In my previous article on guns and killing, I showed that the original intent of those who framed and ratified the United States’ Bill of Rights was to provide the means whereby citizens of America could defend themselves against an oppressive federal government. As Erick Erickson helpfully explained things in his recent article, ‘The Purpose of the Second Amendment

“The amendment is not about sports. It is not about recreation. It is not about hunting. It is only partly about defending yourself from a criminal.

The second amendment is about ensuring a ‘free state.’

On April 19, 1775, British regulars marched on Lexington and Concord to seize the guns of American colonists that had been stockpiled in case of revolution.

It may be an abstract concept for us. It may be distant. But when the 1st Congress of the United States met in 1789, the memory of 1775 was fresh. More so, what they saw as an abridgment of their freedoms in 1775, they viewed as an abridgment of their freedoms going back to the Glorious Revolution of 1688…. The 2nd Amendment, contrary to much of today’s conversation, has just as much to do with the people protecting themselves from tyranny as it does burglars.”

But how far should these provisions extend? When the Second Amendment gives us “the right to bear arms” does this mean I have a right to my own bombs and laser weapons? Does this give me a right to possess my own personal lethal drone? This is not the place to address these types of details, other than to say that if we are working within the original intent of those who framed and ratified the Second Amendment, then in principle the people of America have a right to possess whatever type of weapons are necessary to defend themselves against an oppressive federal government, provided the exercise of such rights does not clash with other obligations.

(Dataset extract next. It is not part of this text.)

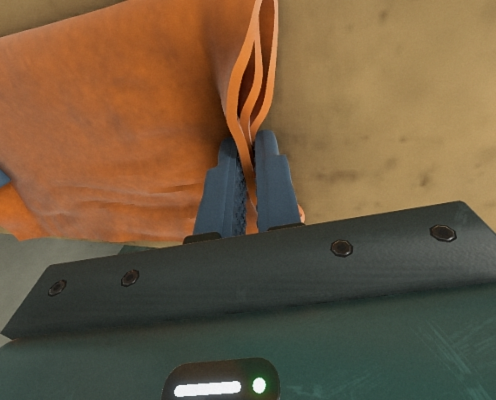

(As an aside, when I use the term ‘rights’ I am referring to legal rights and not, so called, “natural rights.” Legal rights are based on the contingencies of our current political system as regulated by the constitution. But is the right to bear arms also an inalienable ‘natural right’ given by God to all people at all times? Many of the founding fathers thought so, but I’m not so sure that inalienable natural rights even exist. I explain why in my blog post Natural Rights vs. Legal Rights.)

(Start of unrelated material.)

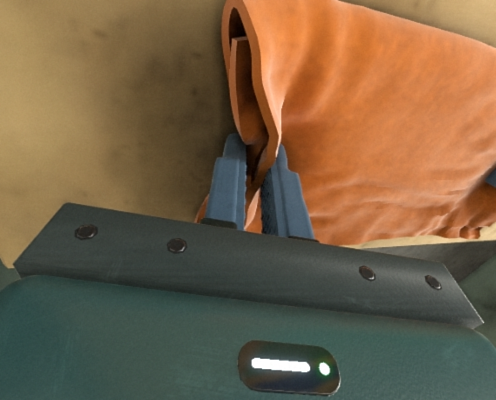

The need to take provision against the contingency of an oppressive federal government isn’t as far-fetched as it might seem, as there has been more than one occasion in the history of our nation when the federal government invaded—or, in the case of the Jackson administration, simply prepared to invade—one of the states.

Let’s also not forget that most of the major genocides of the twentieth century occurred when governments decided to kill their own citizens, or certain people groups within the nation. Such genocides typically occurred after policies of systematic disarming so that the citizens were unable to defend themselves. (This is a point emphasized in the graphic Innocents Betrayed video.) Throughout the modern age there has been an unvarying precedent for atheist governments to tyrannize and kill their own subjects. Given this precedent, it would be foolish to give up our only means to resist tyranny at precisely a time when militant atheism and secularism are again on the rise.

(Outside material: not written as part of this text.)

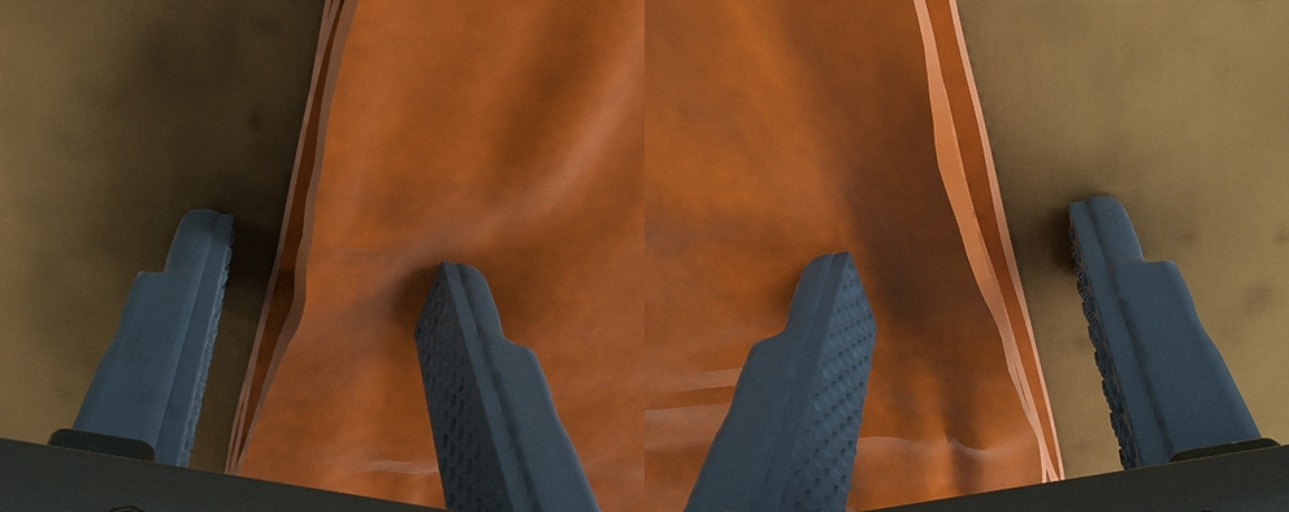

Do I expect genocide to happen on American soil in the near future? Absolutely not. Do I expect such atrocities to occur sometime in the distant future as America becomes increasingly statist, and as racial and religious tensions continue to polarize the nation? Again, probably not. However, it would be naïve to think that America is somehow immune to the types of genocidal atrocities that have happened in ostensibly “civilized” Western nations. Wisdom requires us to think ahead, not simply to what is probable, but also to what is possible.

If you haven’t guessed by now, I am against our President’s proposals to limit the private ownership of certain types of guns. I am even against the idea that firearms should have to be registered, which historically has been a slippery slope towards confiscations. But that doesn’t mean we should uncritically accept all the propaganda that is being put forward by the pro-gun lobby. My friend Brad Littlejohn has recently pointed out some of the really bad arguments being used by the right-wing community in defense of firearms. To those concerns I would like to add the sad observation that among the pro-gun Christian community, there tends to be a glorification of violence and even a trivial approach to killing, But that will be the subject of a future article in this series. Let’s wrap up by returning to the intention of the founding fathers when they wrote the Second Amendment to the Bill of Rights.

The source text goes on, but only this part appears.